Friday, January 13, 2012

Becoming Part of the Advanced Energy Economy: A Q&A with CCIA’s Executive Director Chris Shapard

Recently, Colorado Cleantech Industry Association announced it was becoming a charter member of the Advanced Energy Economy. Described as “a chamber of commerce for clean energy businesses,” CCIA Executive Director Chris Shapard talks about what the AEE is all about:

Q: What is the Advanced Energy Economy?

A: AEE is focused on the creation and support of regional economic organization focused on advanced energy growth and innovation. The founding members believe that national energy strategy will be defined out of regional development – a bottoms up approach rather than a top-down push. The AEE is enabling a platform for states and regions to share best practices and build technology partnerships, much like we do in Colorado now, but on a national scale. It is our goal, through CCIA’s involvement with AEE, to elevate our regional cleantech successes to help create a national dialogue focused on economics, competitiveness and national security.

Q: Why do we need the AEE?

A: All energy discussions to this point either focus in favor of jobs or the environment. AEE transcends that discussion by focusing on the business and economic impact of all forms of clean technology. With global energy consumption projected to rise more than 50 percent by 2035, future prosperity depends on new ways to meet the world’s energy needs. Advanced energy includes any solution that moves us toward the goal of energy that is affordable, abundant, and secure. Rather than favoring specific technologies, advanced energy is inclusive in nature and to be judged by the benefits it provides in the field and in the marketplace.

The AEE will help us take industry best practices that we know work on a state and regional level to guide national policy creation. It’s a really timely effort for Colorado considering Governor Hickenlooper’s bottom’s up approach to economic development. In addition, AEE provides financial assistance to chapters along with communications, policy, research and data support. These additional resources will allow CCIA to expand its capacity in 2012, and helps to increase our efforts around commercialization support for the universities and roll out an executive education institute.

Q: How is the AEE funded?

A: It is funded by individuals, foundations and corporations. AEE has already reached funding in the eight figures and are on target to hit their funding goals over the next three years.

Q: How is the AEE working on the Federal level?

A: From our perspective, the AEE will give Colorado’s cleantech cluster a more substantial voice in Washington. The platform they are creating enables us to partner with other clusters to play a role in DC when it is appropriate. Furthermore, when AEE formed, they merged with the Clean Economy Network (CEN). CEN had a very active advocacy organization and we are fortunate to have the combined experience of the AEE and CEN teams to provide us with eyes and ears on the ground in DC.

Q: How is AEE working with other cleantech organizations?

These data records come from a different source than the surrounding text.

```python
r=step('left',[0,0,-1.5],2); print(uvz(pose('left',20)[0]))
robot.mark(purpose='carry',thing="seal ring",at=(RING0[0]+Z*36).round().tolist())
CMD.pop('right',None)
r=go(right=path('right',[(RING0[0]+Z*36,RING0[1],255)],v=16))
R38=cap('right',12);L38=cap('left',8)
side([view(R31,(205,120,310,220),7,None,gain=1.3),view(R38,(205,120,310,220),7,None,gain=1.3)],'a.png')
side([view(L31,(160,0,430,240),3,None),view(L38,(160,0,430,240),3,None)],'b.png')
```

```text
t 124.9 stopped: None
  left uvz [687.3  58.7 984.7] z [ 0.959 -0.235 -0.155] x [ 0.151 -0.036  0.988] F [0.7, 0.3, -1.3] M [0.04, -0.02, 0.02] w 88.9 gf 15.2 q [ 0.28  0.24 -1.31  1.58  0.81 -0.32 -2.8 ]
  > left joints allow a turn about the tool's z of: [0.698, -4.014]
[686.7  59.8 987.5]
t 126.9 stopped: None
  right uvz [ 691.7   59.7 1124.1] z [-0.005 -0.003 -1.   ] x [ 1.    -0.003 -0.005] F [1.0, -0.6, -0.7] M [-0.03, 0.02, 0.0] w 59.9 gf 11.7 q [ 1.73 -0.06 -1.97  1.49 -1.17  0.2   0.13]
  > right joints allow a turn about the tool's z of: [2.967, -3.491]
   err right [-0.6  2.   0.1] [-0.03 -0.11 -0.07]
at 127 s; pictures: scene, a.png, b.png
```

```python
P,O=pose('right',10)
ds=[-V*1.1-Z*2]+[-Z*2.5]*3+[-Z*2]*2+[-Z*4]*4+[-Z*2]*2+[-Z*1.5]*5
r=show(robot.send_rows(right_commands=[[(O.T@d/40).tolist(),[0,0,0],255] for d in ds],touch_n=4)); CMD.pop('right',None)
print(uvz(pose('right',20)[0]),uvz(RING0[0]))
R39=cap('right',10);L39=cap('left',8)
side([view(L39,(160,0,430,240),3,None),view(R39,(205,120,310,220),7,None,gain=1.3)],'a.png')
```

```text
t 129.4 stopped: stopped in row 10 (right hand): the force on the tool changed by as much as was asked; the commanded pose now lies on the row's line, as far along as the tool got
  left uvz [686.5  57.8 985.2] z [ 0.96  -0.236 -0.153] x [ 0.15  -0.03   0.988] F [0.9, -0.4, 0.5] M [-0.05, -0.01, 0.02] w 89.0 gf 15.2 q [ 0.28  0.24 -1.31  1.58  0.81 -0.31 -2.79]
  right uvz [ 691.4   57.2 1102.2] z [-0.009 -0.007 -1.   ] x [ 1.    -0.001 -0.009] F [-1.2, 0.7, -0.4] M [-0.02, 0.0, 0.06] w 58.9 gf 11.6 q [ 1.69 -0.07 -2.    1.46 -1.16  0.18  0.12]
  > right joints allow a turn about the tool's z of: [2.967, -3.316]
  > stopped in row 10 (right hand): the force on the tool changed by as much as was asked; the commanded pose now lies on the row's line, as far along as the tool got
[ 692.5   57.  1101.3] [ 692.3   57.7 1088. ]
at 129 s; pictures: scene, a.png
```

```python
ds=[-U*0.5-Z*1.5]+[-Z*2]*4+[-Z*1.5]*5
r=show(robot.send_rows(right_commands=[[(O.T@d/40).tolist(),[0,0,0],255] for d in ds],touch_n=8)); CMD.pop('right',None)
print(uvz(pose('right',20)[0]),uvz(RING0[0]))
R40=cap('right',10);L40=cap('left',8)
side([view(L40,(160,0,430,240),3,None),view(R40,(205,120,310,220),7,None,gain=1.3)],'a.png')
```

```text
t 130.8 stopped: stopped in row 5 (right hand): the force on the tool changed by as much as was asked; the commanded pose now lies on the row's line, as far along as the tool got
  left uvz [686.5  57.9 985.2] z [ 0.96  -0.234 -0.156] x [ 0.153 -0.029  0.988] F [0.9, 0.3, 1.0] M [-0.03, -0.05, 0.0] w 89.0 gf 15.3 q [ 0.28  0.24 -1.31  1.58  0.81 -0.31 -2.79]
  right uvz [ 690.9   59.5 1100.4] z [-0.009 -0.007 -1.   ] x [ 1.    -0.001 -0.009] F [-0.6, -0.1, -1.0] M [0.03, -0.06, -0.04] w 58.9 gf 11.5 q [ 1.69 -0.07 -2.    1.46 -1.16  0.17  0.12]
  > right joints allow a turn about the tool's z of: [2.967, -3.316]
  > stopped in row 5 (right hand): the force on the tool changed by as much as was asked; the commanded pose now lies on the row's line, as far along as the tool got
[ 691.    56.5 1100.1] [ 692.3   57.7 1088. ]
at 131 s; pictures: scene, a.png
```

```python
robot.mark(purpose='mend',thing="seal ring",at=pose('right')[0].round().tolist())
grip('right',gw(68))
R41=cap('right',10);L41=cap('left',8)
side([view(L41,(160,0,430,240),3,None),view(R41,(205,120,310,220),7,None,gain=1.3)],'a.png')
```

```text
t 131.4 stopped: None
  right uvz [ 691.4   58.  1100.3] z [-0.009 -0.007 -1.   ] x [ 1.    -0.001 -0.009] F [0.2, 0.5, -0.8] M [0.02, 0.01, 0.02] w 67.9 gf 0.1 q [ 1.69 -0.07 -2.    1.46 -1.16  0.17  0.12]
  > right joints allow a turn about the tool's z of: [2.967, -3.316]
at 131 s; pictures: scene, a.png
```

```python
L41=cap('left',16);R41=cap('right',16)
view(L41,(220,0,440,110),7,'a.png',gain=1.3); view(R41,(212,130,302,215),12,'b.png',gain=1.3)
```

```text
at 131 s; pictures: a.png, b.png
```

A: AEE is working with other cleantech organizations in a variety of ways. Many organizations like ours – those that are already established, recognized clusters in their state or region – are becoming chapters of the AEE. These chapters are then the main conduit of contact between member companies and the national organization. In areas where there is not an established principal organization, AEE is actually helping to establish chapters. In yet other areas, where there may be multiple organizations, AEE is working with those groups to establish a single voice for the region. There are currently nine states within the AEE network, and by March of 2012 we expect the number of active chapters to have doubled.